Of course, springing as it does from the same brain that spawned the viler elements in Puni Puni Poemy, occasionally the humor flirts with (and sometimes dispenses with all foreplay and goes straight to bedding) bad taste. Sometimes it pays off—especially the sexual harassment turnaround in episode 1 and the rocket-powered butt-seeking enema machine—while sometimes it simply disturbs (an extended visual metaphor with sausages, and an accidental kimchee-soaked tryst between Ichiro and the panda come most strongly to mind).

There's something to be said for something that aims to be pure, simple entertainment. There is no emotional or mental heavy lifting here; it's a bright, pleasant respite from darker, weightier material. But this is also a potentially fatal weakness. It seems churlish to fault something so fundamentally good-natured on grounds of a lack of substance, but without something solid to anchor audiences through its increasingly outlandish comedic indulgences, the show is in constant danger of rattling itself (and the viewer) apart with its own rabid energy. The dynamic between Ichiro, Hide, and Mako provides a tenuous lifeline amidst the comic mayhem, but without further development it could easily be swamped, leaving the show with marathoning tolerances set firmly in the one-episode-at-a-time range.

It also feels churlish to begrudge the show its animation shortcuts and simplified art. And it is. Simple the character designs and backgrounds may be, but sloppy or inappropriate they are not. When necessary, they are as detailed, textured and three-dimensional as they need be, and when appropriate they lapse into a simplified flatness that (aside from saving lots of money) is used to great comic effect. Animation is likewise variable. Though it's never top-quality, it is fluid when necessary, choppy when appropriate, and almost always so crowded with things zipping about that one rarely has time to notice its shortcomings. The perfection with which the art and animation communicate Hide's forthright personality, or with which Mako's mix of sexiness and cavity-inducing cuteness mirrors her worldliness and naiveté make criticisms seem... well, churlish.
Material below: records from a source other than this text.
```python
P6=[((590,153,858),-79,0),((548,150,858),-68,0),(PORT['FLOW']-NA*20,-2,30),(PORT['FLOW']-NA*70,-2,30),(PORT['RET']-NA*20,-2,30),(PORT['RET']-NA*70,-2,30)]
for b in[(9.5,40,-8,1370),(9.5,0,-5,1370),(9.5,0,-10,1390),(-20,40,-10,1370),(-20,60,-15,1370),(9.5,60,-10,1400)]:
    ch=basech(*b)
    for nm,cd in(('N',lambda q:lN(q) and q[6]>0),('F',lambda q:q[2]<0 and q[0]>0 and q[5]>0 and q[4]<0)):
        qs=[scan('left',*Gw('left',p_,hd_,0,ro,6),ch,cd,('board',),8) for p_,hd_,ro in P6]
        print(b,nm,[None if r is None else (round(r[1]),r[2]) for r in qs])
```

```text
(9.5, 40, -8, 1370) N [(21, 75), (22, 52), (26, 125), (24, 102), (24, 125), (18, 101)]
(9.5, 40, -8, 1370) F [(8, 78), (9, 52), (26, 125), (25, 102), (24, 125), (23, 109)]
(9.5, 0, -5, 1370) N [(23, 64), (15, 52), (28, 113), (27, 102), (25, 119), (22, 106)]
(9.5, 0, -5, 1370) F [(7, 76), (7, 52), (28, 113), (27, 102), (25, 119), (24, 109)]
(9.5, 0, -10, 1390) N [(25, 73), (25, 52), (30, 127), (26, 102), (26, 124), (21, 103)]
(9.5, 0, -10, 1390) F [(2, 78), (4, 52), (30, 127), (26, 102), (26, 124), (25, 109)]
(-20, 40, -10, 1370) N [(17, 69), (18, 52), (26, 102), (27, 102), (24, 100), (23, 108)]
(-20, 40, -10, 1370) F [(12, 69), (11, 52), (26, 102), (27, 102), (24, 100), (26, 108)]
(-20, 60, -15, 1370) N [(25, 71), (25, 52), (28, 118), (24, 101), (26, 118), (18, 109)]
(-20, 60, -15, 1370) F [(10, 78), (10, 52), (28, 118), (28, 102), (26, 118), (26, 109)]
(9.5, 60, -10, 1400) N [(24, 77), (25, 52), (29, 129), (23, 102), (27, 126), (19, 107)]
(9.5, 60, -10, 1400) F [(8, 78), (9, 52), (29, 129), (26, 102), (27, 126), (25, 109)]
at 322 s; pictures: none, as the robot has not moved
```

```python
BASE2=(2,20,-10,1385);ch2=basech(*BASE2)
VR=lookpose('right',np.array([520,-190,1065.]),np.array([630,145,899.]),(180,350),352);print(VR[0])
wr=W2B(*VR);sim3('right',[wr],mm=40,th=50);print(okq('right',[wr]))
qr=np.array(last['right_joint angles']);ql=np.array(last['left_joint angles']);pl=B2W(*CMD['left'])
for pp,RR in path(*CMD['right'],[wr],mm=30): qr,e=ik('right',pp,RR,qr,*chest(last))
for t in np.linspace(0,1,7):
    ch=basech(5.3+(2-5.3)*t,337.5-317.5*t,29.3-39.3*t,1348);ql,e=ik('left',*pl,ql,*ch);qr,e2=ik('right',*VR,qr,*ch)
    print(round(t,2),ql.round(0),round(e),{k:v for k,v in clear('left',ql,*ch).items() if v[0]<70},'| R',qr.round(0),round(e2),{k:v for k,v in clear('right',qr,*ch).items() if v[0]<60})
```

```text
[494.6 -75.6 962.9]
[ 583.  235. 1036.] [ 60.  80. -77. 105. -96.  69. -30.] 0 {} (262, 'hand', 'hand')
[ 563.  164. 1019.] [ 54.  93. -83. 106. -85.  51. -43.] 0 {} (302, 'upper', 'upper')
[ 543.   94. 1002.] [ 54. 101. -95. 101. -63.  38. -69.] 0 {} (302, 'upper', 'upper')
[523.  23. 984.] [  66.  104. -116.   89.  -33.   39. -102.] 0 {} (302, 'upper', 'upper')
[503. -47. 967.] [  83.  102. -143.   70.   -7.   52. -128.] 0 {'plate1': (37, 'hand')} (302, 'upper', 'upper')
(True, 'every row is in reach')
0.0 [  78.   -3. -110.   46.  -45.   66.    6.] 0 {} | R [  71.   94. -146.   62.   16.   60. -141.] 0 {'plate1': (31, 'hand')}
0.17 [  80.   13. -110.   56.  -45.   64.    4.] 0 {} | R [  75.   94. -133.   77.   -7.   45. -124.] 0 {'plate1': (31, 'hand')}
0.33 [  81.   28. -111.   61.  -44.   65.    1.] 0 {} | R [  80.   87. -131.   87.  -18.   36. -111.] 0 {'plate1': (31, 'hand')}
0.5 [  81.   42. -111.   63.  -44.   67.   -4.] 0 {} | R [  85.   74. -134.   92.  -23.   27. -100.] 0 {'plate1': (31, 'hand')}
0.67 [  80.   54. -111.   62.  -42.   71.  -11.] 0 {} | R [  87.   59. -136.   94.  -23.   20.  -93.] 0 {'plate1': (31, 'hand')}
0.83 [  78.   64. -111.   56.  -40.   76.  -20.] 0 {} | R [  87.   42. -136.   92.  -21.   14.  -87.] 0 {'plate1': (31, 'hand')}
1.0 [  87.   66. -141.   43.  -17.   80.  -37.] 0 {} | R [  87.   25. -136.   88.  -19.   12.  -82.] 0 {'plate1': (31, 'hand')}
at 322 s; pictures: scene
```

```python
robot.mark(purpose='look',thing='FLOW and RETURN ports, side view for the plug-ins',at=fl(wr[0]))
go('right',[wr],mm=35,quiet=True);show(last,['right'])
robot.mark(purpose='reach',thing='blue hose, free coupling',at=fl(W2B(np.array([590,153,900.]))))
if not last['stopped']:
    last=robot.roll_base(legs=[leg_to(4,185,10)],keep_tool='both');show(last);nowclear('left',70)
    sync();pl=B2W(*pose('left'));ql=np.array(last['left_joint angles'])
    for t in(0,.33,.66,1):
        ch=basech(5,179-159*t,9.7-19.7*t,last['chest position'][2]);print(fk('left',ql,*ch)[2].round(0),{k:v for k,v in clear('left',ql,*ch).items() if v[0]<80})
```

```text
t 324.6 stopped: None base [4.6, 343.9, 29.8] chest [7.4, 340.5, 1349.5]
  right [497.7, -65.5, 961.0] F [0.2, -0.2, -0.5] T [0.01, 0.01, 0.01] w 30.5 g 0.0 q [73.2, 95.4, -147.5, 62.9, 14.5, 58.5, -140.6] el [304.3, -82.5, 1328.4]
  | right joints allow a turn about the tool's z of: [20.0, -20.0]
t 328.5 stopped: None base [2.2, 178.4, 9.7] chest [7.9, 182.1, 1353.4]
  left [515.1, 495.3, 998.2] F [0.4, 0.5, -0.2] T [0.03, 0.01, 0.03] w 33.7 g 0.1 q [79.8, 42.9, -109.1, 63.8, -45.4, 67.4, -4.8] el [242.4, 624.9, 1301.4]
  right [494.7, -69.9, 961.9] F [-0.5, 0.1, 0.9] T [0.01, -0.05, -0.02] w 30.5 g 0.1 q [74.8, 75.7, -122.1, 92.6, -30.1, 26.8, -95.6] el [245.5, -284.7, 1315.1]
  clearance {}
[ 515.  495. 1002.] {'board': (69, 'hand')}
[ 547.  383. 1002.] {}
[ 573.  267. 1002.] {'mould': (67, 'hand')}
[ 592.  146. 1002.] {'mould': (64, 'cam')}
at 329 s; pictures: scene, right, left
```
Requiring that the lion's share of the dialogue rhymes means that, of necessity, the dialogue in the dub varies greatly from that of the original. In and of itself, this presents no problems, and on a technical level the dub is fine; the performances are strong and the English cast's singing capabilities, if not quite on par with their Japanese counterparts, is good. But the changes in the script tip the balance of the humor even further towards the crude and vulgar, and taint the personalities of the leads (Mako and Hide specifically) with a mean-spiritedness that upsets the delicate balance of their interaction, effectively severing that lifeline mentioned two paragraphs previous.
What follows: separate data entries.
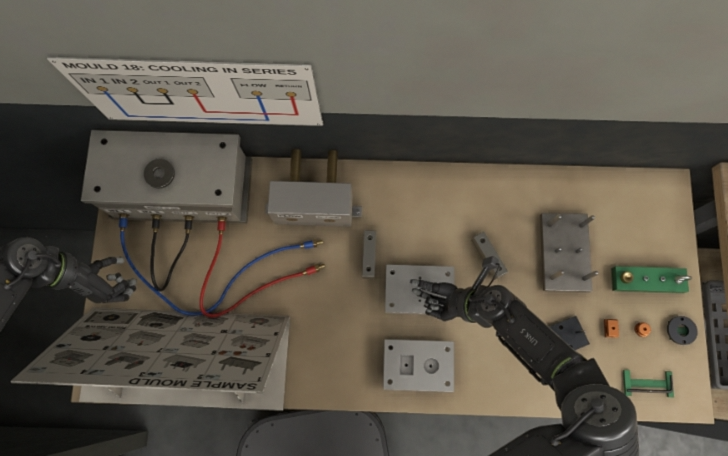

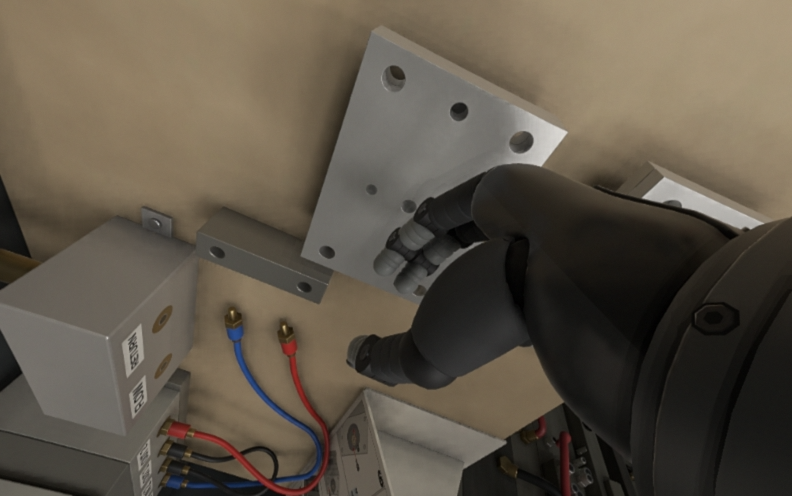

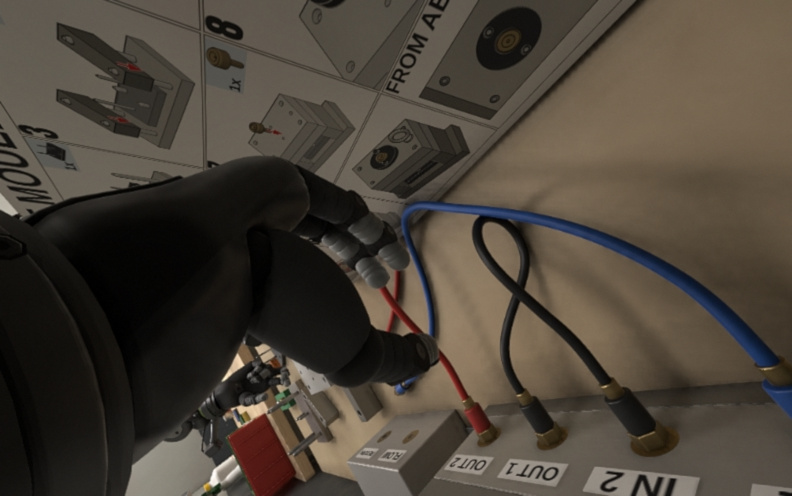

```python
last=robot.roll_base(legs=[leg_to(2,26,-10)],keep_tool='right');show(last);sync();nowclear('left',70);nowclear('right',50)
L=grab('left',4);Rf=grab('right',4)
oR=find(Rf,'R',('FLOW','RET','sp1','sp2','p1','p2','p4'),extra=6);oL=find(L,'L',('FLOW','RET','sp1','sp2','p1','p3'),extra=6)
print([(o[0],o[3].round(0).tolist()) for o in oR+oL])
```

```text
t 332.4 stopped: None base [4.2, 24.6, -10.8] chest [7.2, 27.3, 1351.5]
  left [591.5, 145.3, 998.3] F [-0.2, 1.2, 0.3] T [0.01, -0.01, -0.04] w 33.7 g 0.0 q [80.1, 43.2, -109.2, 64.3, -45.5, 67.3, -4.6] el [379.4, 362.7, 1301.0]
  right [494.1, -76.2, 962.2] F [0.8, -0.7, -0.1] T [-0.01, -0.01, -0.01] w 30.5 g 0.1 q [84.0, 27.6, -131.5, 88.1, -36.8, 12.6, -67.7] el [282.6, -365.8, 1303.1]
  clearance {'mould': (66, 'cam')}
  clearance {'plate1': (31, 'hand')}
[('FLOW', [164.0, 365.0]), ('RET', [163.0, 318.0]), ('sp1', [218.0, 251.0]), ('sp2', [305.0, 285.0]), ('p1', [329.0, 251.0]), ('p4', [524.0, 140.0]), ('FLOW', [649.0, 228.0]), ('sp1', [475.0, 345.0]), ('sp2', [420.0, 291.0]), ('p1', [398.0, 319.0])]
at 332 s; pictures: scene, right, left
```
If you ever want to become a Nerima Daikon Brothers expert, this disc's extras are a good place to start. Every episode has a full-length commentary featuring the original director and one other member of the staff ("technician" Haruka for episodes 1-3 and the lead actor for episode 4). There's an insert filled with useful background information. And there're the ever-popular AD Vid-Notes. Unfortunately, there simply isn't enough interesting information in the on-screen notes to justify watching the entire disc over again just in order to read them. It's fantastic that the information is included in any form, and they work as an extra source of entertainment, but in pure information-gathering terms, they would have been better if compiled as an on-disc document. Also included are a karaoke option that provides sing-a-long subtitles for the songs, and a live-action music video of the opening song. Spoiler watch: the audio commentaries give away one important development later in the series.
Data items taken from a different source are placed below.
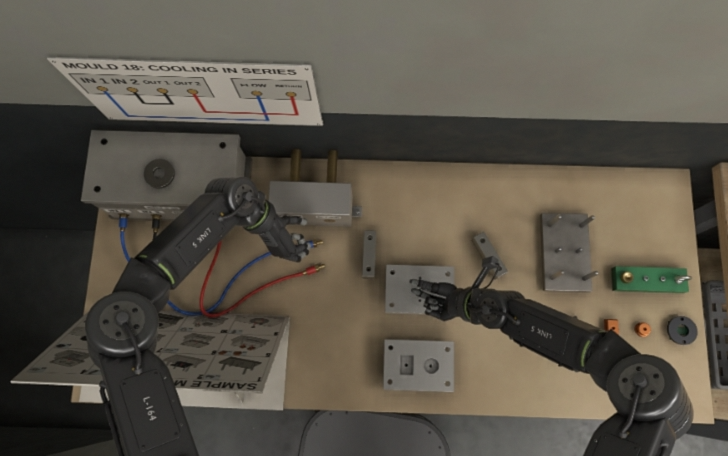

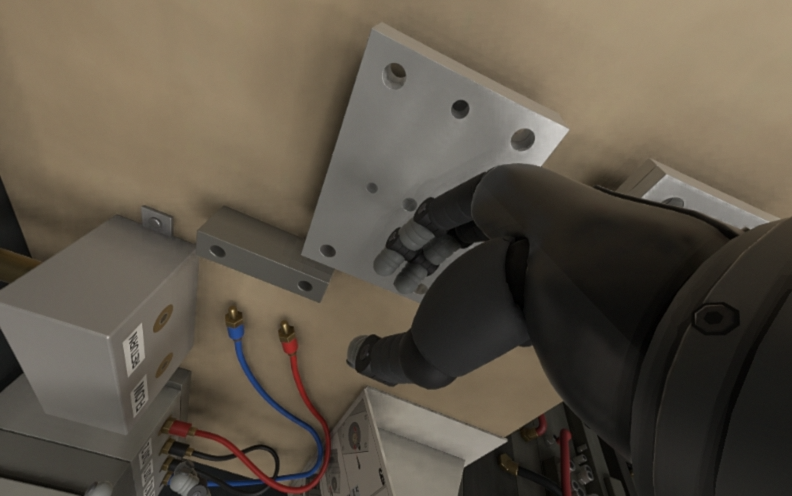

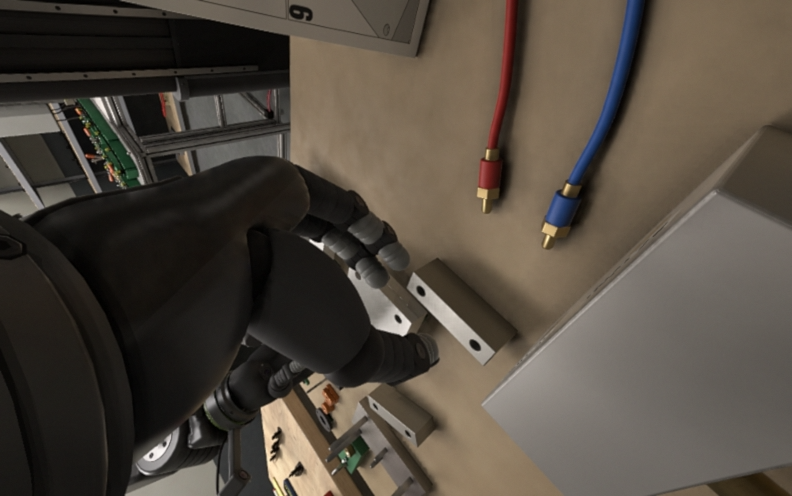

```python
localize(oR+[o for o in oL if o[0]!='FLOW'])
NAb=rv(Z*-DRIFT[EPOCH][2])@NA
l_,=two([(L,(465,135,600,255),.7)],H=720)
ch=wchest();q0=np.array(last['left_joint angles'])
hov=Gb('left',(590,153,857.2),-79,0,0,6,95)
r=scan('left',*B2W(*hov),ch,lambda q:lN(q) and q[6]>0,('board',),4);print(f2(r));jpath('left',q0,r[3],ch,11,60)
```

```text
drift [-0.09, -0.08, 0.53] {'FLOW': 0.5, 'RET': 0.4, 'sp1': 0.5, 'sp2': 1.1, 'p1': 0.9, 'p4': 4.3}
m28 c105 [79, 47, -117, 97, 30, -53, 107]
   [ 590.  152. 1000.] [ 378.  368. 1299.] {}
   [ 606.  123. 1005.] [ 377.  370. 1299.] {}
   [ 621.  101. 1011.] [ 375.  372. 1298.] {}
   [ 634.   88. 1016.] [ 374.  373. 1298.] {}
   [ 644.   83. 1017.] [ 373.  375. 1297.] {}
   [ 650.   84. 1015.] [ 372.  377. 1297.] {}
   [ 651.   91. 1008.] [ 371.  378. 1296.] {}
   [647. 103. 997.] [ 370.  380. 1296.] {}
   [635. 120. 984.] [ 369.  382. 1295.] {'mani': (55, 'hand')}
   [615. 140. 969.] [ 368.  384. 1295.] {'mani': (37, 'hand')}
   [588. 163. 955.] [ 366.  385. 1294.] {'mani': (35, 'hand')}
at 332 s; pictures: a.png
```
Audiences in search of some pure enjoyment that won't strain the brain but doesn't insult the intelligence, keep an eye on NDB. Even if it scores a 2 or 3 on the depth meter, it rates a full 10 on the fun meter. It's an hour and a half of pure singin', dancin' good times.

Production Info:
Overall (dub) : B-
Overall (sub) : B
Story : C+
Animation : B-
Art : B
Music : A-

+ Fun songs, fun characters, fun show.
Dearth of substance, occasional dearth of taste.

Director: Shinichi Watanabe
Series Composition: Yoshio Urasawa
Script: Yoshio Urasawa
Hiromasa Amano
Tatsuo Miura
Seiji Okuda
Shinichi Watanabe
Episode Director:
Kahoru Igusa
Johei Matsuura
Masato Miyoshi
Hazuki Mizumoto
Yukio Okazaki
Noriaki Saito
Masahiro Takada
Mana Uchiyama
Shinji Ushiro
Shinichi Watanabe
Kazuo Yamada
Tomomasa Yamazaki
Kazushige Yusa
Music: FCK
Character Design: Takamitsu Kondou
Art Director: Satoshi Matsudaira
Animation Director:
Yoshimi Agata
Ryoko Amisaki
Toyoaki Fukushima
Katsusuke Konuma
Takahiro Miura
Hitoshi Morikawa
Kei Takeuchi
Isamu Utsuki
Minoru Yamazawa
Sound Director: Yasunori Ebina
Director of Photography: Nobuyuki Watanabe
Masatoshi Fujimoto
Seiji Mitsunobu

Full encyclopedia details about
Nerima Daikon Brothers (TV)

Release information about
Nerima Daikon Brothers - Speak Softly But Carry a Big Daikon (DVD 1)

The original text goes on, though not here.